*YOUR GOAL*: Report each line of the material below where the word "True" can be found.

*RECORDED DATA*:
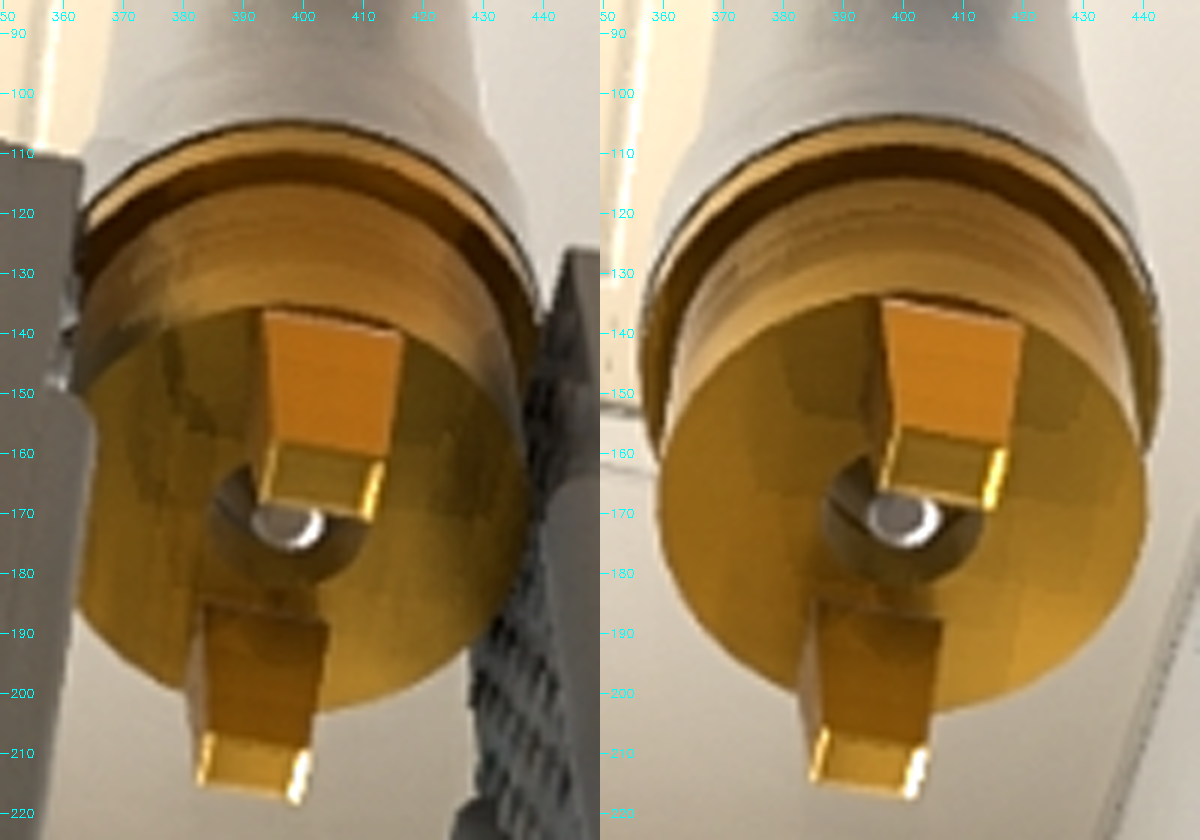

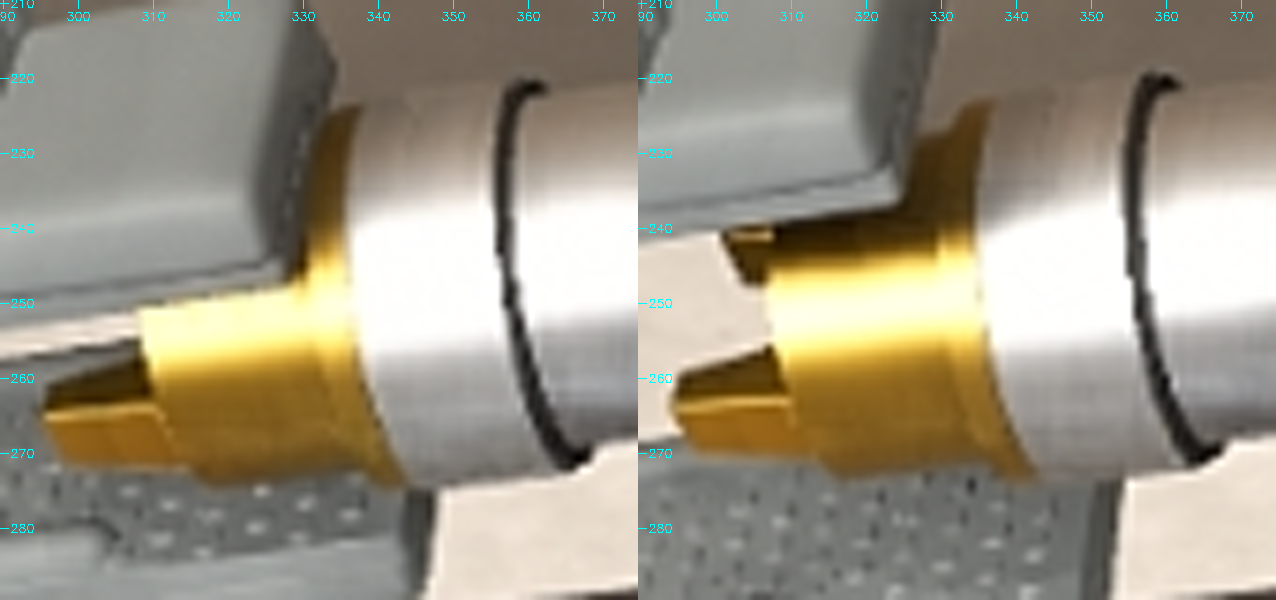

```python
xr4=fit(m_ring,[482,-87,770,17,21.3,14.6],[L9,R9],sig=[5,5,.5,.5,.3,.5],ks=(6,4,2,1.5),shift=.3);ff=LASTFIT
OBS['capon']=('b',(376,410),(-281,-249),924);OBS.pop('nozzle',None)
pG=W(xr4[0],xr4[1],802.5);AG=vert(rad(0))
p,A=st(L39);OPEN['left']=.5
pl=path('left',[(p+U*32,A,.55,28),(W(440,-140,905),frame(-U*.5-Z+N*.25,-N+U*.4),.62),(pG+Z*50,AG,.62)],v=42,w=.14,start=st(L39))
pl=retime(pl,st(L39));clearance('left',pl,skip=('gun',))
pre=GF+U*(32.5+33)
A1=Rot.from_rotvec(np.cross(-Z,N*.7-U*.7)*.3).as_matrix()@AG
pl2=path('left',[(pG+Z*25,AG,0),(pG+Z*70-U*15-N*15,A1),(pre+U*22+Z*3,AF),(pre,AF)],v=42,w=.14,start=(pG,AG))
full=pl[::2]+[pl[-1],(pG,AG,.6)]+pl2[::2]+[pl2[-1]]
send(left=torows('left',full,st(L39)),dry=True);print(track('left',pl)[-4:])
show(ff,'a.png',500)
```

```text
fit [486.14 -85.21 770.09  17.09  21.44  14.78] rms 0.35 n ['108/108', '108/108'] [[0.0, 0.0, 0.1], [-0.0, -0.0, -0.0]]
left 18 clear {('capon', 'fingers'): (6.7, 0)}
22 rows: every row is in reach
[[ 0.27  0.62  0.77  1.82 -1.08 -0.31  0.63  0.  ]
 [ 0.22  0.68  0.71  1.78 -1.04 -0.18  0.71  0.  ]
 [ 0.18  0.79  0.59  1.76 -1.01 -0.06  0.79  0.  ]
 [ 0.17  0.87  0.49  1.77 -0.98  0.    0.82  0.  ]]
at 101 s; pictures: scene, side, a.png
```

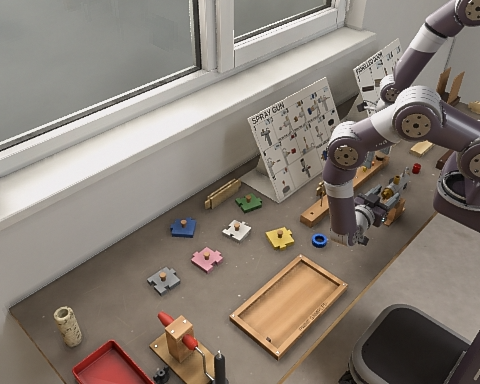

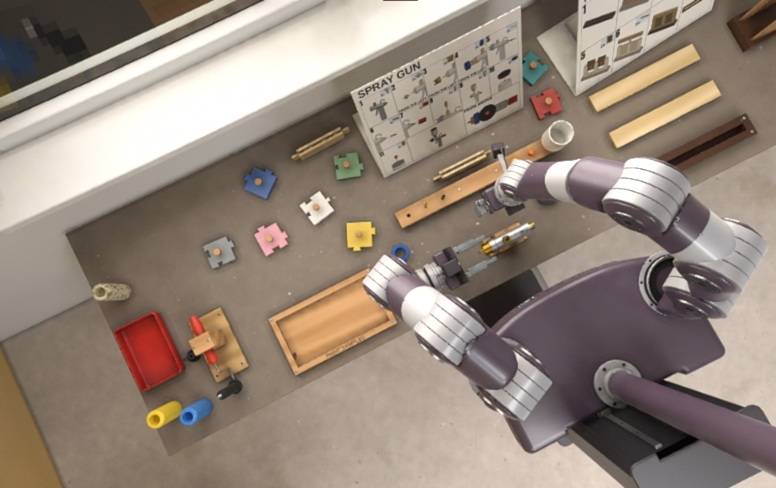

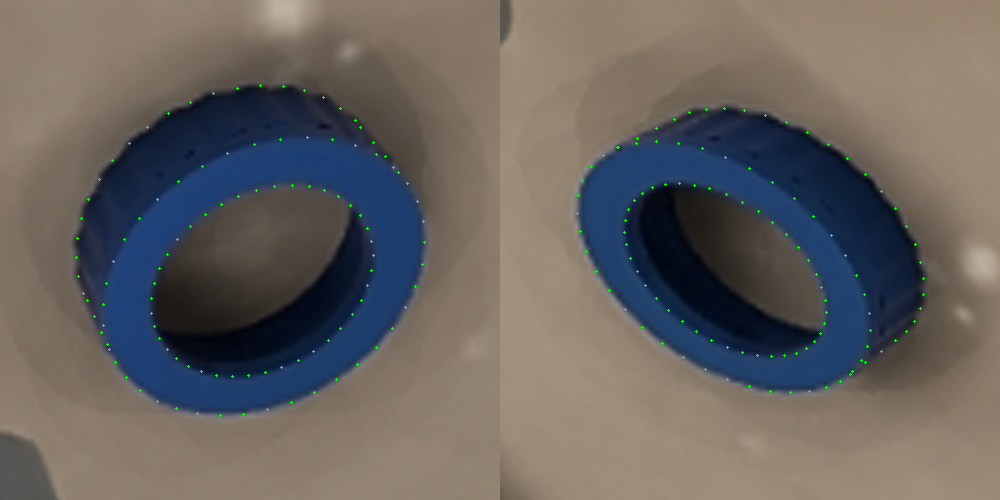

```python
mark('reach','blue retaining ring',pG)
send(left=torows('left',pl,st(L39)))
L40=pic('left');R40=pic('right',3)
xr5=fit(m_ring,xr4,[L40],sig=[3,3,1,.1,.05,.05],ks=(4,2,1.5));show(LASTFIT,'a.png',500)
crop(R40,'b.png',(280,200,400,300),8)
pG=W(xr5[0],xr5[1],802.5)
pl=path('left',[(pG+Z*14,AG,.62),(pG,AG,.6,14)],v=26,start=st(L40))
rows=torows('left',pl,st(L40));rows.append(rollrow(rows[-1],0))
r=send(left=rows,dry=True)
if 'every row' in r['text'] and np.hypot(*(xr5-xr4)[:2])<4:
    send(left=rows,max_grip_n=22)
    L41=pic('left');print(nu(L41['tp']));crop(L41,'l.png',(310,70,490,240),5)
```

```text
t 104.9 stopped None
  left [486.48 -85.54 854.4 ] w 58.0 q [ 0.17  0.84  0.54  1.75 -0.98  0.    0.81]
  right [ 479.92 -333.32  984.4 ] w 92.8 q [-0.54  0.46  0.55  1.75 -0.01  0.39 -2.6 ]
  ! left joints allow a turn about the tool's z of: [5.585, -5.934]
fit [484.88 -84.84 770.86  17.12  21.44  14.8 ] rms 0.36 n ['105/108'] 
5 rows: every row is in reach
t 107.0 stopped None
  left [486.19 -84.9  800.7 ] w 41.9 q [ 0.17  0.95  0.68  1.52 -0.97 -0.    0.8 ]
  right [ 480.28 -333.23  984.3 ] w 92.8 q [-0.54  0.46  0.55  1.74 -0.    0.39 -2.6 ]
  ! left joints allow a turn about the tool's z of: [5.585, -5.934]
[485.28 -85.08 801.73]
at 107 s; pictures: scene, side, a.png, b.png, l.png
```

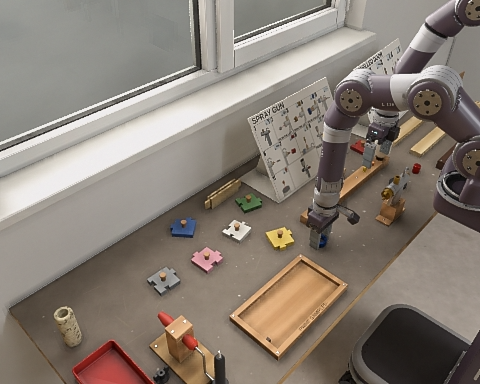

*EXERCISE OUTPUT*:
send(left=torows('left',full,st(L39)),dry=True);print(track('left',pl)[-4:])
r=send(left=rows,dry=True)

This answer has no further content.